Deatonville is a rural unincorporated community in the western part of Amelia County in the U.S. state of Virginia. It is located in Leigh District along SR 616 (S. Genito Road) at its junctions with SR 617 (E. Sayler's Creek Road to the west, St. James Road east). Deatonville straddles the boundary between ZIP codes 23083 (Jetersville) and 23966 (Rice). One segment of U.S. Bicycle Route 1 runs southwest from Richmond; this segment follows the entire length of SR 616 through Amelia County and passes through Deatonville.

==History==
===Name & post office===
For a time, in the early 1800s, the community was called Thompson's Tavern. A post office, originally with the spelling "Deatonsville", was first established in 1812 or 1813. It was one of the earliest in Amelia County, and, like many rural mail facilities of the era, operated only intermittently at first. By the late 1800s, tens of thousands of such small post offices dotted the American countryside, and Deatonville continued to be noted as a post village (often listed with the alternative spelling) in gazetteers at the turn of the 20th century and even into the 1920s. The latter reference likely was dated, however, since most of these "fourth class" postal facilities were closed in the early 1900s after the advent of rural free delivery.

===Sandy Creek Church===
Sandy Creek Baptist Church, on Route 617, claims to be the oldest Baptist church in Amelia County and one of the oldest in the state, having been established in 1771. The original one-room building survived the Civil War but burned down in 1908. The current structure was dedicated in 1910, and has been expanded since.
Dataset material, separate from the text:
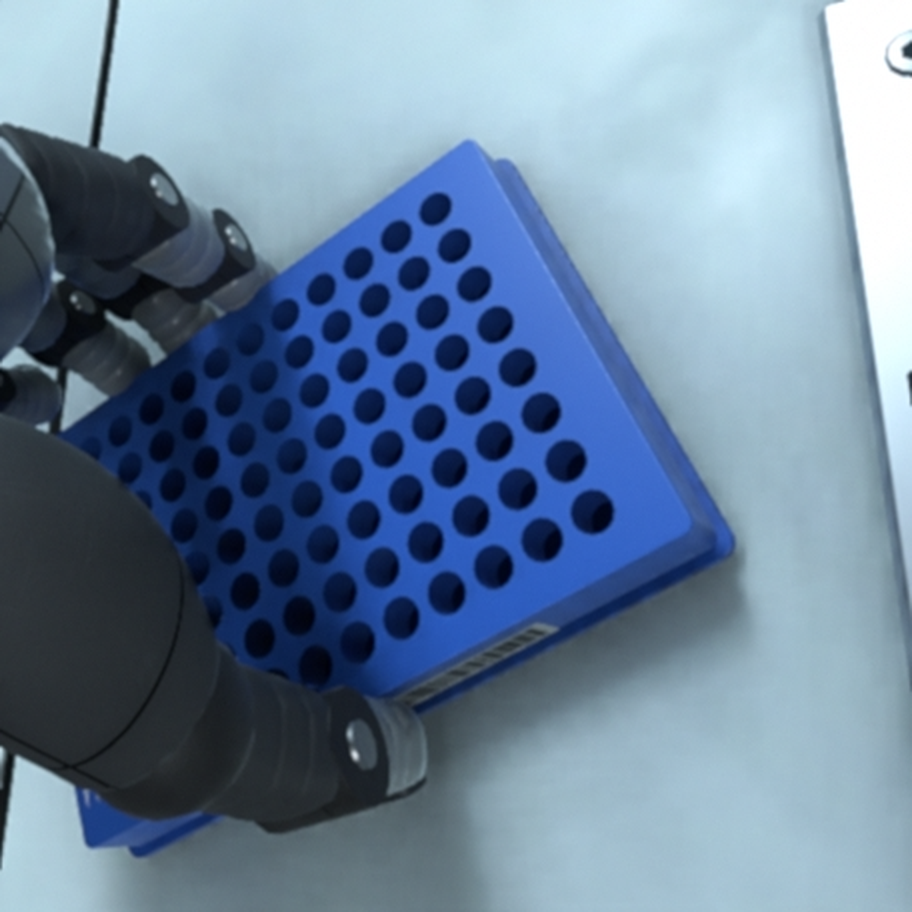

In 2022 the pastor, Tom Campbell, was killed on his way to the church when his motorcycle was struck by another vehicle.

===Civil War===
Deatonville lies along the route followed by Confederate general Robert E. Lee and his army in their westward retreat during the Civil War, just days before the surrender to Ulysses S. Grant at Appomattox on April 9, 1865. Some of the most desperate fighting of the war occurred near Deatonville. Numerous roadside historical marker signs line the route, including one at Deatonville that reads as follows:

During this day [April 6], the entire Confederate line [marched] west on the Rice–Deatonville Road toward Farmville. Constantly pressing Lee's rearguard, Union troops [fought] a brief action at every turn. These delays would eventually lead to the [[Battle of Sayler's Creek|Battle of [Sayler's] Creek]].

A historical plaque at Deatonville provides more extensive details.

===Rosenwald School===
St. James School, built between 1917 and 1920, was among the first of at least a dozen Rosenwald Schools constructed between 1917 and 1928 in Amelia County. The particular design for St. James called for a building to accommodate two teachers. The school was located on Route 617 (modern-day St. James Road) east of Deatonville, but is no longer standing. During the early 20th century, the Rosenwald project was a collaborative effort that constructed thousands of facilities across the segregated South primarily to help improve the education of African American children. After integration, the Rosenwald model became obsolete, and many former Rosenwald properties were demolished or sold.

===Historic structures===
Wootton House, built around 1850, is an I-house with Gothic Revival elements. The property, along with its associated structures, is among several sites in the Deatonville area that were studied in the 1990s for possible listing on the National Register of Historic Places. Farmer House, several miles south of Deatonville, was added to the Register in 1978.